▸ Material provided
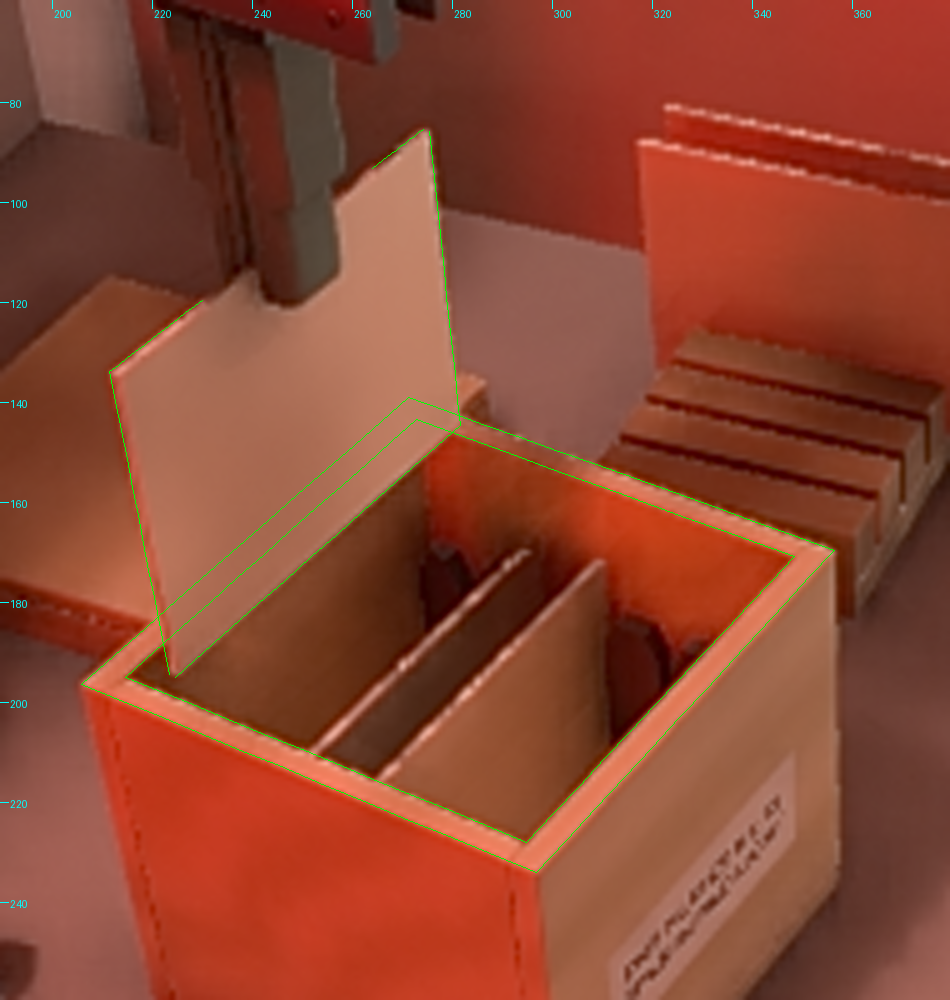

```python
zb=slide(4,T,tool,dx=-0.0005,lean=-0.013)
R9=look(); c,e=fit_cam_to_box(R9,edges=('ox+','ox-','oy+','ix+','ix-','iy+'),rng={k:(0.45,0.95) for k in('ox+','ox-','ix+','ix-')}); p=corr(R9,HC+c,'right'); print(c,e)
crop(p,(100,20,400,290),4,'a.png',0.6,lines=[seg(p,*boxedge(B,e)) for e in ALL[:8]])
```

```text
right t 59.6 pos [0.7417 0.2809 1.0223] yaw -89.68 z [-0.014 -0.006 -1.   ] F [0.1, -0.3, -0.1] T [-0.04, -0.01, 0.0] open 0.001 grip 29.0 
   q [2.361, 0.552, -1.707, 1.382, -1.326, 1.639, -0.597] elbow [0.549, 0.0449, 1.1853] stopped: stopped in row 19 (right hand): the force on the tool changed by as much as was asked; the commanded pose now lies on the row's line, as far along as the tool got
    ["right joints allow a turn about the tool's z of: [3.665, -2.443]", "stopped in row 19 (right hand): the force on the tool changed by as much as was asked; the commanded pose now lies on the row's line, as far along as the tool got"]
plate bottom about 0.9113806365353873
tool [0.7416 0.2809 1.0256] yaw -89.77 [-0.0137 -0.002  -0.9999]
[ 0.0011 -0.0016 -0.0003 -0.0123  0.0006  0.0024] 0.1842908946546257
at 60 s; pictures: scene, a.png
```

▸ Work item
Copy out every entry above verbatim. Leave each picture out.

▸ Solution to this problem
```python
zb=slide(4,T,tool,dx=-0.0005,lean=-0.013)
R9=look(); c,e=fit_cam_to_box(R9,edges=('ox+','ox-','oy+','ix+','ix-','iy+'),rng={k:(0.45,0.95) for k in('ox+','ox-','ix+','ix-')}); p=corr(R9,HC+c,'right'); print(c,e)
crop(p,(100,20,400,290),4,'a.png',0.6,lines=[seg(p,*boxedge(B,e)) for e in ALL[:8]])
```

```text
right t 59.6 pos [0.7417 0.2809 1.0223] yaw -89.68 z [-0.014 -0.006 -1.   ] F [0.1, -0.3, -0.1] T [-0.04, -0.01, 0.0] open 0.001 grip 29.0 
   q [2.361, 0.552, -1.707, 1.382, -1.326, 1.639, -0.597] elbow [0.549, 0.0449, 1.1853] stopped: stopped in row 19 (right hand): the force on the tool changed by as much as was asked; the commanded pose now lies on the row's line, as far along as the tool got
    ["right joints allow a turn about the tool's z of: [3.665, -2.443]", "stopped in row 19 (right hand): the force on the tool changed by as much as was asked; the commanded pose now lies on the row's line, as far along as the tool got"]
plate bottom about 0.9113806365353873
tool [0.7416 0.2809 1.0256] yaw -89.77 [-0.0137 -0.002  -0.9999]
[ 0.0011 -0.0016 -0.0003 -0.0123  0.0006  0.0024] 0.1842908946546257
at 60 s; pictures: scene, a.png
```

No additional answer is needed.